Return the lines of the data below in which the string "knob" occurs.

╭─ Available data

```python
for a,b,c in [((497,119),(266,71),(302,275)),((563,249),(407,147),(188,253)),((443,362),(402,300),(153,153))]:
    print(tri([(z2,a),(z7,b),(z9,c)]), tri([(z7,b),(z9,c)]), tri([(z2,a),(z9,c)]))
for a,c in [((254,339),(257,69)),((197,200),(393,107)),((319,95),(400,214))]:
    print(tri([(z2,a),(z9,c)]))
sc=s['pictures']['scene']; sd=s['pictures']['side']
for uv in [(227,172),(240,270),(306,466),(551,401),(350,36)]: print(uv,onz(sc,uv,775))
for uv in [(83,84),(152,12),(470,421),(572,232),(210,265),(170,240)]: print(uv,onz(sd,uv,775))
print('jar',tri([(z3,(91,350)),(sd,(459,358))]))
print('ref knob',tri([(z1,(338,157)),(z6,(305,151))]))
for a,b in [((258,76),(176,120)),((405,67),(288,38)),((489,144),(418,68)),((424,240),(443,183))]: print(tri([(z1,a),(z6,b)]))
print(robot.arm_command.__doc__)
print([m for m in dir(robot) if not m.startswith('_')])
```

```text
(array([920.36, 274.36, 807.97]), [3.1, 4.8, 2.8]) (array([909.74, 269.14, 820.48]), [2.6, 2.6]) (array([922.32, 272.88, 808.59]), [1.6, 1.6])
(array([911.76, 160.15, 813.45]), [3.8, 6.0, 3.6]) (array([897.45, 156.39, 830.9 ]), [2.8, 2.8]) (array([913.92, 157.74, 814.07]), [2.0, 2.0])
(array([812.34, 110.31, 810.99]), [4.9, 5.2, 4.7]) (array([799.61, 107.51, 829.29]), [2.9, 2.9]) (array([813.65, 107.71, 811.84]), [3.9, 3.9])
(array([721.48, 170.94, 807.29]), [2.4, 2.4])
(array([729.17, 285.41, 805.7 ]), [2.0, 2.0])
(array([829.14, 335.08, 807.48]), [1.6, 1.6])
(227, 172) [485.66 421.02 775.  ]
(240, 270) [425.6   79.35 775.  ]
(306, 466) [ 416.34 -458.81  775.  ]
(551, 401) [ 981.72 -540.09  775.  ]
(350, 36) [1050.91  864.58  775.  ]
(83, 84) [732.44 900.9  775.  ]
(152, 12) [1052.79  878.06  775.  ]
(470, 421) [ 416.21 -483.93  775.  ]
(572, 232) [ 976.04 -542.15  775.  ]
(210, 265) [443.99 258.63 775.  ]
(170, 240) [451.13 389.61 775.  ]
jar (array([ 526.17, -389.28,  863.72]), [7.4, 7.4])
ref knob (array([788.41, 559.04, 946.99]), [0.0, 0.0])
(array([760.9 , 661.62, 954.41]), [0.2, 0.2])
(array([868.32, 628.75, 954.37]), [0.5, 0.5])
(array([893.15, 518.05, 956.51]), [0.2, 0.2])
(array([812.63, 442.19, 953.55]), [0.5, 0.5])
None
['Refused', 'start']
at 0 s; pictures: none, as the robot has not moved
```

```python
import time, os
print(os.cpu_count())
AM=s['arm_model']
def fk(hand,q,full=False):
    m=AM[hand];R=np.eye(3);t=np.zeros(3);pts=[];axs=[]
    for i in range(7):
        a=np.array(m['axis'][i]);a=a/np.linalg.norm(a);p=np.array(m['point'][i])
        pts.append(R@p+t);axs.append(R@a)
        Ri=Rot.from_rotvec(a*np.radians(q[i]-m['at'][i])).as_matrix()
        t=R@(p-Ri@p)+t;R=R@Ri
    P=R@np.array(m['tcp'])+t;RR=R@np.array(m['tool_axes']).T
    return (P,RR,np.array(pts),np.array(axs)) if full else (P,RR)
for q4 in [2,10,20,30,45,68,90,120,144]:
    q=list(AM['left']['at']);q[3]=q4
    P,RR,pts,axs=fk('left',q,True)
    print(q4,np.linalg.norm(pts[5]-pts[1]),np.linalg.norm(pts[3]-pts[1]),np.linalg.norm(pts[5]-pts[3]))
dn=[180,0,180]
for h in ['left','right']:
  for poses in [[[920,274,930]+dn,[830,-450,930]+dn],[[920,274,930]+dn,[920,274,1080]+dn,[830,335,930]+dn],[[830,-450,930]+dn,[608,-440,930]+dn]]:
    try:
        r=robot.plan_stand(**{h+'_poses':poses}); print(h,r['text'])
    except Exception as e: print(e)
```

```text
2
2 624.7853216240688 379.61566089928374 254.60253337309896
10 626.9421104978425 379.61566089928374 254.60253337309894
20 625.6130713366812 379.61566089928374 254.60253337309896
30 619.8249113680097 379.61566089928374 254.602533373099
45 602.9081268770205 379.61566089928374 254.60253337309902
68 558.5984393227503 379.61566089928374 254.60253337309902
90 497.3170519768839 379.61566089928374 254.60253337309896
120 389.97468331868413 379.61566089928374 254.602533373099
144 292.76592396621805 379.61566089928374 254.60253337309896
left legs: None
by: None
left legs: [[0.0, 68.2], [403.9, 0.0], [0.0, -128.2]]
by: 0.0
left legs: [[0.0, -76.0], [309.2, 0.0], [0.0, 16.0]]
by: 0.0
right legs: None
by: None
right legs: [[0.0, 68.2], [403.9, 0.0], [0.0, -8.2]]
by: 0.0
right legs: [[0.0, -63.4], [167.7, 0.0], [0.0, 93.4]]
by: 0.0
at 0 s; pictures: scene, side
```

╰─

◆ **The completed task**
print('ref knob',tri([(z1,(338,157)),(z6,(305,151))]))
ref knob (array([788.41, 559.04, 946.99]), [0.0, 0.0])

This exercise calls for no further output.